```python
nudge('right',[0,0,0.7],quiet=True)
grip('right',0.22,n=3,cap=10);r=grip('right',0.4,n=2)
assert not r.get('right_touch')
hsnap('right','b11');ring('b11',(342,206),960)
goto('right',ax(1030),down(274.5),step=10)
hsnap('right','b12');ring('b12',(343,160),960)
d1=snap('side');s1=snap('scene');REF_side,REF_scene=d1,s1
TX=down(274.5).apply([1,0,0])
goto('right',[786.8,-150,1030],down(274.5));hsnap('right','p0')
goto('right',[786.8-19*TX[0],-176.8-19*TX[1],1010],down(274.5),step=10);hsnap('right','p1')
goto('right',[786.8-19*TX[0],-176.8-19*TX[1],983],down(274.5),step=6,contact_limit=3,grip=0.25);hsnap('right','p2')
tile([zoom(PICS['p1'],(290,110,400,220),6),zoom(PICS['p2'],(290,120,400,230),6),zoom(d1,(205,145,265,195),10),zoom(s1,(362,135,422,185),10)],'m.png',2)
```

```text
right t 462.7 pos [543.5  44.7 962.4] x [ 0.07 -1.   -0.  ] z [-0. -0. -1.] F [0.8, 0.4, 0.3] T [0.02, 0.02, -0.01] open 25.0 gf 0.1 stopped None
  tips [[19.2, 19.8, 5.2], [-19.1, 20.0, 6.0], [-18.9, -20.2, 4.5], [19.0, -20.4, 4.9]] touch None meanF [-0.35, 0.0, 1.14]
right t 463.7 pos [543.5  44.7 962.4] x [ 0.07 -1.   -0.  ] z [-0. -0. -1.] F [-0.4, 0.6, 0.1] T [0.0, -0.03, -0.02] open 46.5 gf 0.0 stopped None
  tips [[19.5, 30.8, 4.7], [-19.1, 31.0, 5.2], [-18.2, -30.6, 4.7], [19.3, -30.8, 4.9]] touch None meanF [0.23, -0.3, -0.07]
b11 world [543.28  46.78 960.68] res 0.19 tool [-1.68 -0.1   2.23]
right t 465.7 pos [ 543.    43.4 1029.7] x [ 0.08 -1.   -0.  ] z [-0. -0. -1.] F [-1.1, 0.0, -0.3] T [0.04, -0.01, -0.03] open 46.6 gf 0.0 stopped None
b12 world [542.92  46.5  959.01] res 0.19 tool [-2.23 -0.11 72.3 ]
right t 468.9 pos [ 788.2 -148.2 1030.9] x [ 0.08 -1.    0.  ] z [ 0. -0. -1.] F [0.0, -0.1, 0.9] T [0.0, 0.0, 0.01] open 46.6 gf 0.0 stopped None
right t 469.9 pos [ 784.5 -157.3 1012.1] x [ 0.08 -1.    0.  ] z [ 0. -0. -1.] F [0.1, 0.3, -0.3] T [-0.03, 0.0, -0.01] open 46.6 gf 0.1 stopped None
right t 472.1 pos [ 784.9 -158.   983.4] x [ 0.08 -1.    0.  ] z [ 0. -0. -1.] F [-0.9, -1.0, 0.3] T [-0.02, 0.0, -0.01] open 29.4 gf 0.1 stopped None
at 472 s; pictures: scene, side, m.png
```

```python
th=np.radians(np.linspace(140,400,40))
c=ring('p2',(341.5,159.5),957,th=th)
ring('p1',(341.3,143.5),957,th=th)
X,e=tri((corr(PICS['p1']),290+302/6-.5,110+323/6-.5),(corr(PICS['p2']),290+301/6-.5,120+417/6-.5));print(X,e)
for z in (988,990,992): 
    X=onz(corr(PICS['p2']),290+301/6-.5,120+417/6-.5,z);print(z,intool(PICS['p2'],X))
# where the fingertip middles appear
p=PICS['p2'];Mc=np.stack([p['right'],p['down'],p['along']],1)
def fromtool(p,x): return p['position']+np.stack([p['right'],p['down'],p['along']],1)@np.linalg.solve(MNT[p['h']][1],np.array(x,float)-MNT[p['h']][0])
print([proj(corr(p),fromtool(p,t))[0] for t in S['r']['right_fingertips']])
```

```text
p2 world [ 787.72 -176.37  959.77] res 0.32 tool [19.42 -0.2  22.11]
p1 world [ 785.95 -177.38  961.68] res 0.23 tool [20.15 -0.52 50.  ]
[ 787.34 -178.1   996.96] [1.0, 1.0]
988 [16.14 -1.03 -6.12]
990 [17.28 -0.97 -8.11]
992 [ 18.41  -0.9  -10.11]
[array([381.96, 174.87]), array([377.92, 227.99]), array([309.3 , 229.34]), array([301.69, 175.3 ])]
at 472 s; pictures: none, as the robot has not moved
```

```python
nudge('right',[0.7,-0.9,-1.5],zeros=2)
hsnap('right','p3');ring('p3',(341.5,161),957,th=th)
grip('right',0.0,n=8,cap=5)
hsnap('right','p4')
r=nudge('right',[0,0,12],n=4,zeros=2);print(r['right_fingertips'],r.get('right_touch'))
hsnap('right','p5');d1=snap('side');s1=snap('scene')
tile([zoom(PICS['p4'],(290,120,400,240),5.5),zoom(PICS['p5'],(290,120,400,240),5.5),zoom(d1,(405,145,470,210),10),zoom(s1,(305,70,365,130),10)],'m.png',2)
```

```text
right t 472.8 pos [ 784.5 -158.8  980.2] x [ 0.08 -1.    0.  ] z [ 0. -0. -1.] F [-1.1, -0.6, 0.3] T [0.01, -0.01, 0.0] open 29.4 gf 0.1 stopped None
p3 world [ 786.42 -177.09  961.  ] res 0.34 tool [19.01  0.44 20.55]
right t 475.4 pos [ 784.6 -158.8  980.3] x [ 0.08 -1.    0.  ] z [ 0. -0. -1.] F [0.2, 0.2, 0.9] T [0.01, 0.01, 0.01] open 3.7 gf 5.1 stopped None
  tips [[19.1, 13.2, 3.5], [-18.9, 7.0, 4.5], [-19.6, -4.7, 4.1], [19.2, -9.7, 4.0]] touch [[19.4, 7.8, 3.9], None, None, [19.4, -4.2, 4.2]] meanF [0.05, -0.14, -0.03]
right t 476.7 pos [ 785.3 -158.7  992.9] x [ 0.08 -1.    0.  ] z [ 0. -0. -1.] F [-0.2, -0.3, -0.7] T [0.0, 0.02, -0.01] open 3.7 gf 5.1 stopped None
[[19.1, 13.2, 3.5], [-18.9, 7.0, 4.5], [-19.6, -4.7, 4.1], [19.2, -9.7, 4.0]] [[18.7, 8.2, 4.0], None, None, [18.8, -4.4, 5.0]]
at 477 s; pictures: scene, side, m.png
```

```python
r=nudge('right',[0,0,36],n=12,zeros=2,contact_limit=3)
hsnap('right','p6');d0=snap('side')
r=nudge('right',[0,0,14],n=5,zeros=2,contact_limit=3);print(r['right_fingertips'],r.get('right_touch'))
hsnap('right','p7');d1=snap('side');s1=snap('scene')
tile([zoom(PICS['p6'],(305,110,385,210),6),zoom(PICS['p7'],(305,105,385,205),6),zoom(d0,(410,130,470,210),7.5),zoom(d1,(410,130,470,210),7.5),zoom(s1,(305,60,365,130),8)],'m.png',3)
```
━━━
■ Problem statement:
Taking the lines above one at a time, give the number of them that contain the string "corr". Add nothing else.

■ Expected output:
3